En el lado opuesto, en el brazo septentrional, encontramos la apertura de un pozo. La iluminación de nuevo se produce a través de una ventana de herradura.




Desde este lugar tendríamos acceso a dos interesantes espacios construidos seguramente en una segunda fase. A la derecha, bajo un potente arco de herradura, habría, en principio, una salida al exterior. Después se construiría una sala auxiliar. En el centro del arco vemos una columna, posiblemente de un altar.




El otro espacio, a la izquierda, sería construido en una segunda fase a la construcción de la iglesia.  En él vemos una serie de nichos de aspecto semejante al arcosolio interior cuya finalidad ha sido objeto de debate. Se ha barajado la posibilidad de que fuera un pequeño claustro o un receptáculo para reliquias. Sin embargo, es muy posible que fuera el osario del monasterio dada su cercanía a la necrópolis del cenobio. Aunque hay quienes opinan que la citada necrópolis fuese en realidad un pudridero desde el cual se trasladarían los restos, una vez descarnados, a este conjunto de nichos.

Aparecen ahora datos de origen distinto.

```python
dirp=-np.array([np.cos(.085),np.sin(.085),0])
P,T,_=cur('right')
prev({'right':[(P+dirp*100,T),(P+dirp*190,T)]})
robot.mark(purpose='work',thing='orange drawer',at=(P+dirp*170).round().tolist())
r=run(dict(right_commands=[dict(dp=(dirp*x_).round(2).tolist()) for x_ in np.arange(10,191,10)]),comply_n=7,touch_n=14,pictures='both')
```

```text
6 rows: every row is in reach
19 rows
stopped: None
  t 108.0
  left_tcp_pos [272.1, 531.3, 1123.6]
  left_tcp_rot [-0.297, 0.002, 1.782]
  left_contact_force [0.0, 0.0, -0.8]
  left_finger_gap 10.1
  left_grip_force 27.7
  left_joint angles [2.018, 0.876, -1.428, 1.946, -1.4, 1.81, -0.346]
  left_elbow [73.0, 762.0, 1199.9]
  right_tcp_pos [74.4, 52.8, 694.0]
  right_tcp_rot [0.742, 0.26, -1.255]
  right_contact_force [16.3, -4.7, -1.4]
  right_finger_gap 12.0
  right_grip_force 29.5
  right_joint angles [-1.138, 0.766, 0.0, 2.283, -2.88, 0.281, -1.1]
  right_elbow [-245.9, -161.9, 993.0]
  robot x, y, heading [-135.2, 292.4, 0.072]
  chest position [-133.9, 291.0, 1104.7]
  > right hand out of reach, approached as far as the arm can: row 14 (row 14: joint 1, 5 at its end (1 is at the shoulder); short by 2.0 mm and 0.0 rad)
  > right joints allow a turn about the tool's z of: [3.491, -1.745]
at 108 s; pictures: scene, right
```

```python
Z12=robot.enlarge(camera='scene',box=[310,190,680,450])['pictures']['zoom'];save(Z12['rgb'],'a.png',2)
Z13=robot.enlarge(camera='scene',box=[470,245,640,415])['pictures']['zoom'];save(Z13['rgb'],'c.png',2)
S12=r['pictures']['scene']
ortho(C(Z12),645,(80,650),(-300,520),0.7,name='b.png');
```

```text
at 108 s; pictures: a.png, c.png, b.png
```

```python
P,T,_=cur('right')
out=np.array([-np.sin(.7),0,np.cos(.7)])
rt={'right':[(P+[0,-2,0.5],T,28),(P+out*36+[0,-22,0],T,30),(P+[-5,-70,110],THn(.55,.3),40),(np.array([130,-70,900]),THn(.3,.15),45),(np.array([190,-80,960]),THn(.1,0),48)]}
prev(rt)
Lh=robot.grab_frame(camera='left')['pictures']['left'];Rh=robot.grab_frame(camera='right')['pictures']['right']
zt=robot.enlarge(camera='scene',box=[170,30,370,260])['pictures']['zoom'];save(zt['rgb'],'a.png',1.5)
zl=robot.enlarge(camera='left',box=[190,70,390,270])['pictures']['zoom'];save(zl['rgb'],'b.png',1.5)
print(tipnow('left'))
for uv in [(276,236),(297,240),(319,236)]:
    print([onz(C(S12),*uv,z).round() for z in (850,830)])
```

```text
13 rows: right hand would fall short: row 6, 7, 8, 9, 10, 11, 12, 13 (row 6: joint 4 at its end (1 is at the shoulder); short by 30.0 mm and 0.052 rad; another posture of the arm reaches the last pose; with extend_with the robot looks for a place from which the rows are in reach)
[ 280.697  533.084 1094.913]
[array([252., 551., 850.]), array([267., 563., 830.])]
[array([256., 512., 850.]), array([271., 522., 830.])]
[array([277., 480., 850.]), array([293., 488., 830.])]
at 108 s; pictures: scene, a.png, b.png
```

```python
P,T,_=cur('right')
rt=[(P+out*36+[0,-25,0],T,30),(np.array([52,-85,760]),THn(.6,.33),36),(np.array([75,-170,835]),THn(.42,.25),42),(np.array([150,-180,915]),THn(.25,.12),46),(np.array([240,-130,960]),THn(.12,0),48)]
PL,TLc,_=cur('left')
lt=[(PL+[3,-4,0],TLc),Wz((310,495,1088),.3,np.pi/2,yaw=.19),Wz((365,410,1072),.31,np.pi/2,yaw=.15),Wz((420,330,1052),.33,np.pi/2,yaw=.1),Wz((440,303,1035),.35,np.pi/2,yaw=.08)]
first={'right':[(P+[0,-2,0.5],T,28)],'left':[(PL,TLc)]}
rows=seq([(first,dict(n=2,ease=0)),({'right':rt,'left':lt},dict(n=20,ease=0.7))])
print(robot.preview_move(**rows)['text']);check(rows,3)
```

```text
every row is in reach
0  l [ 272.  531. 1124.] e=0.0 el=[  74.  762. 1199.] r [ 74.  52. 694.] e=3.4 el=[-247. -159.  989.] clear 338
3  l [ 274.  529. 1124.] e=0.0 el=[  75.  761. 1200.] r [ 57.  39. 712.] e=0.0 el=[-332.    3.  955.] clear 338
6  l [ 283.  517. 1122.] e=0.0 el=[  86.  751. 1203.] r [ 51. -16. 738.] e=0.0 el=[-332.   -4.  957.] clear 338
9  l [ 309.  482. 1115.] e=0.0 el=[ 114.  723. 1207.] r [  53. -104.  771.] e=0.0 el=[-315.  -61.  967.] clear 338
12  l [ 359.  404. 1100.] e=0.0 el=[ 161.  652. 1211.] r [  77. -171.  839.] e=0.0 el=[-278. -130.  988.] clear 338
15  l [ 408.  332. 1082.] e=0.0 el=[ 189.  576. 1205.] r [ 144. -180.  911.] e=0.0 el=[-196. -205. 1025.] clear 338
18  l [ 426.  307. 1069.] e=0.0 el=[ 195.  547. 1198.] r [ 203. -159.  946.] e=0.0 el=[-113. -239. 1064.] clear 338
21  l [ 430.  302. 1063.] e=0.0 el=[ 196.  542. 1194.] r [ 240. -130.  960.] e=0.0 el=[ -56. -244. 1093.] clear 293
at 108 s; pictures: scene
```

Una visita alrededor del edificio nos permitirá seguir comprobando la solidez del mismo, los vanos en forma de herradura y los restos de la torre construida sobre el crucero en los tiempos que además de templo fue fortaleza.





Como no podría ser de otra forma Santa María de Melque guarda en su historia gran cantidad de misterios y leyendas. Sabemos que el lugar estuvo un tiempo bajo el control de los templarios, y de este periodo seguramente proviene la leyenda de un túnel que uniría la iglesia/fortaleza con el cercano castillo de Montalbán. Otra leyenda relaciona Melque con la Mesa del Rey Salomón, objeto maravilloso desaparecido junto con el resto del tesoro visigodo tras la caída de Toledo ante los musulmanes.

Antes de marchar no está de más visitar las transformadas casas labriegas en centro de interpretación y de exposiciones, interesantes.




Santa María de Melque, un lugar de misterio e interrogantes, pero palpando las piedras de sus naves, quizás estés tocando un testigo de importantes historias antiguas no reveladas.